Starling Roost at Leighton Moss, November 2011

Photo courtesy of Airkix Manchester
Training update - ran 15 miles today at 7.06 min/mile, (14th Jan), very cold, pleased I completed the distance. Saw Purple Sandpiper for the year list in New Brighton.

Sunday, January 8, 2012

Stoatally Amazing

Last June I was lucky enough to visit Conway RSPB in Wales when a family of Stoats was busy playing, fighting and hunting on the rocks by the river. It was an incredible experience to be able to watch two adults and four youngsters at close quarters almost oblivious of their human observers. Indeed, at one point one of the adults ran between the legs of my tripod! Even so they were not easy to photograph, they moved with lightening speed and could disappear in the rocks only to reappear tens of metres away. The young were continually play-fighting and I managed to get a shot of one of them attempting to bite the neck of its sibling; skills they will need to catch their own prey in the future. Like all young they also managed to get into a few scrapes - see the photo of the mud-covered stoat.
But what a privilege to watch and enjoy these fantastic animals. I returned a week later and didn't see a single Stoat, but did manage to photograph a beautiful Bee Orchid.

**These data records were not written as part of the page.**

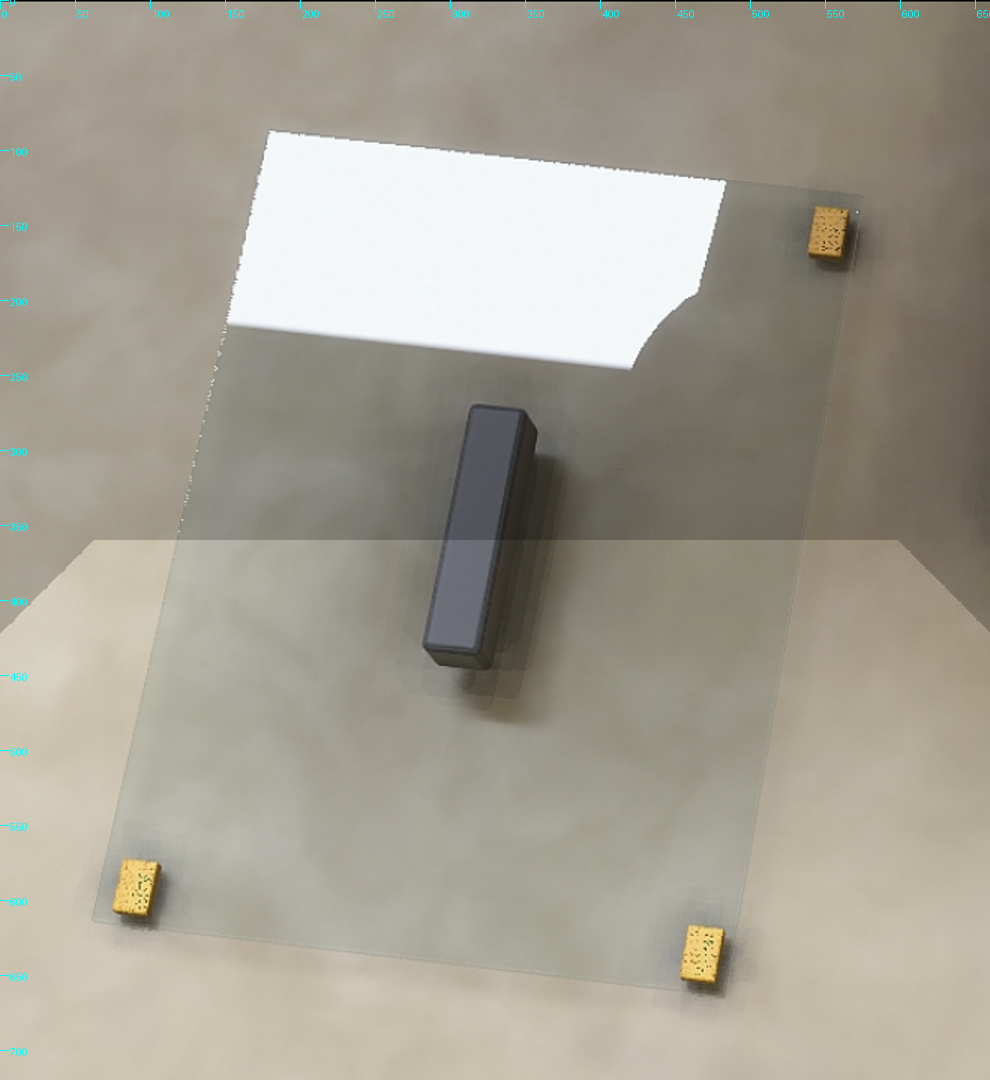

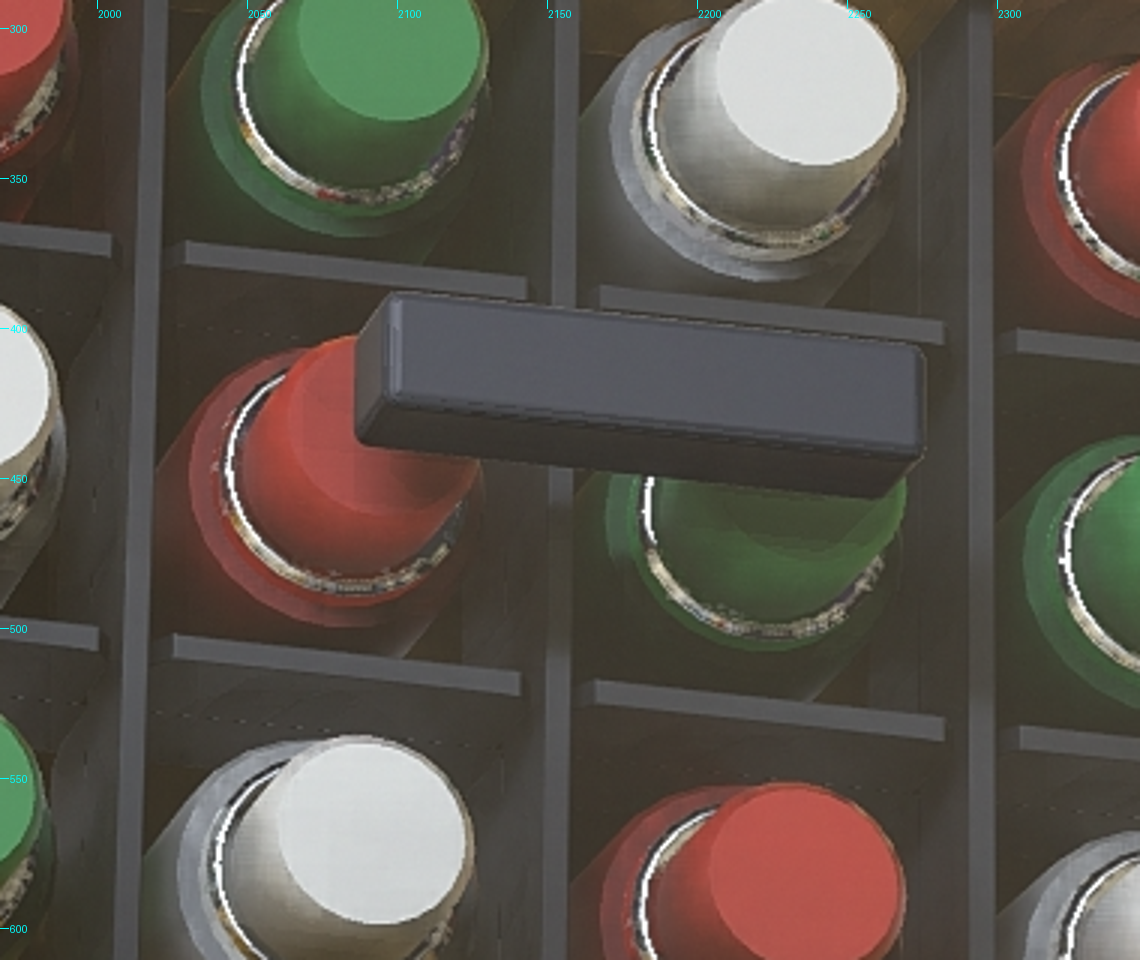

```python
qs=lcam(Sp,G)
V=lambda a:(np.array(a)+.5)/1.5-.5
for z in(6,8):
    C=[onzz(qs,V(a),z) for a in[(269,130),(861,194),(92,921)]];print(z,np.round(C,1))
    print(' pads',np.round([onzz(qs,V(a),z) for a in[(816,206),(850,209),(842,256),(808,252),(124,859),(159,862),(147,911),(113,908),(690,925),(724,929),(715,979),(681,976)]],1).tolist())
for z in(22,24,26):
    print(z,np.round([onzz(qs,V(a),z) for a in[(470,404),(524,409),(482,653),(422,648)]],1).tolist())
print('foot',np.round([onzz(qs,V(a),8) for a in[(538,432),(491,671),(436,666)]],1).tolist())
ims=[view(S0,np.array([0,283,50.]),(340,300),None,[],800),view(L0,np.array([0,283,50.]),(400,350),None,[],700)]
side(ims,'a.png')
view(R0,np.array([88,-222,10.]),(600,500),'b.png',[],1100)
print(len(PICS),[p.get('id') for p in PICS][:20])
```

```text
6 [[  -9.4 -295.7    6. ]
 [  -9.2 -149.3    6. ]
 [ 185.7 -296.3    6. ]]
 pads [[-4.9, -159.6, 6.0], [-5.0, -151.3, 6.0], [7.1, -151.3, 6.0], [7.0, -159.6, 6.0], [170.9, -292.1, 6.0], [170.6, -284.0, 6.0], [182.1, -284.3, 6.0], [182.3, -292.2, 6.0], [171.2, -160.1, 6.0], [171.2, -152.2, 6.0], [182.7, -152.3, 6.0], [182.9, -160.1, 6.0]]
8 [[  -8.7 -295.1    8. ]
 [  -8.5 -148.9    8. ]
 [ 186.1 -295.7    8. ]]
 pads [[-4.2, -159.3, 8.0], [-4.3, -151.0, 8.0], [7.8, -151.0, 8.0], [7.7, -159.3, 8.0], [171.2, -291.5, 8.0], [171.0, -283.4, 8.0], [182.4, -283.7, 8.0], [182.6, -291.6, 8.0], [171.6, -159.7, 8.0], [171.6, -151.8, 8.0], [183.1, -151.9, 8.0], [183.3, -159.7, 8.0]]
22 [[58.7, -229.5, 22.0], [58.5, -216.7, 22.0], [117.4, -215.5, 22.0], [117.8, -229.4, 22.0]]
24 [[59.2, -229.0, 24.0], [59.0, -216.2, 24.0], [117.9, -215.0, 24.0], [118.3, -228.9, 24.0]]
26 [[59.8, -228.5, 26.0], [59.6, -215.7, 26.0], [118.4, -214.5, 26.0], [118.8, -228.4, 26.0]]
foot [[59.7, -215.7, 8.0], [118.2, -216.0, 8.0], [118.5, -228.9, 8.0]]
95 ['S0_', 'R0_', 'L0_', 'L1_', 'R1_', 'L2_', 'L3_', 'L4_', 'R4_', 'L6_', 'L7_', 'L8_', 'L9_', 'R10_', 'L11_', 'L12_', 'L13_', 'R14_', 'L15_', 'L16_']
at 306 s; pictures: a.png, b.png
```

Training News - ran 12 miles at 7 min/mile pace yesterday, was still very windy on the prom, but did manage to see a first-winter Kittiwake close inshore at Wallasey.

Friday, January 6, 2012

More Owls and Buntings

A few more photos of Snow Buntings and Short-eared Owls from last weekend's trip to Kinmel Bay in Wales. The sun shone for most of the day but it was quite windy. You can see the grains of sand being blown around in the Snow Bunting photos. The owls didn't show as well as in December, but I did manage one or two photos of these fabulous birds flying in the sunshine. The Great Northern Diver was still on the marine lake in Rhyl but was still too distant for any shots.

Tuesday, January 3, 2012


LBJ's, or little brown jobs, is birdwatching slang for those boring little birds that usually are brown or beige such as House Sparrows and don't warrant a second glance once they are on your list. But these birds deserve a closer look as they often have a subtle beauty that repays close scrutiny. I came across two such species on a recent trip to photograph the Snow Buntings at Kinmel bay again. I hope the following photos do justice to the often overlooked Linnet and Meadow Pipit.

Sunday, January 1, 2012

Marathon Training

It is exactly 16 weeks until the London Marathon so now is the time to plan my training and start doing a few more miles each week. I never take my training seriously enough, but as long as I can run under 3 hours and 15 minutes in April I will be happy. The main aim of my training, apart from the obvious of being able to run 26 miles, is to try and stay free from injury and illness. Here's hoping!
Ran 12 miles along the coast this morning, torrential rain early on, but soon dried off in the strong wind!
Managed 7 minute/mile pace which was okay.
Started my British bird year list at the same time. I keep a list of all the birds I see in Britain during the year. I don't go chasing big totals but it's a nice record of what I've seen each year. Saw usual gulls and shorebirds on my run including some flocks of Redshank and Lapwing. Avian highlight of the day was a good view of a Short-eared Owl flushing a Snipe on Burton Marsh.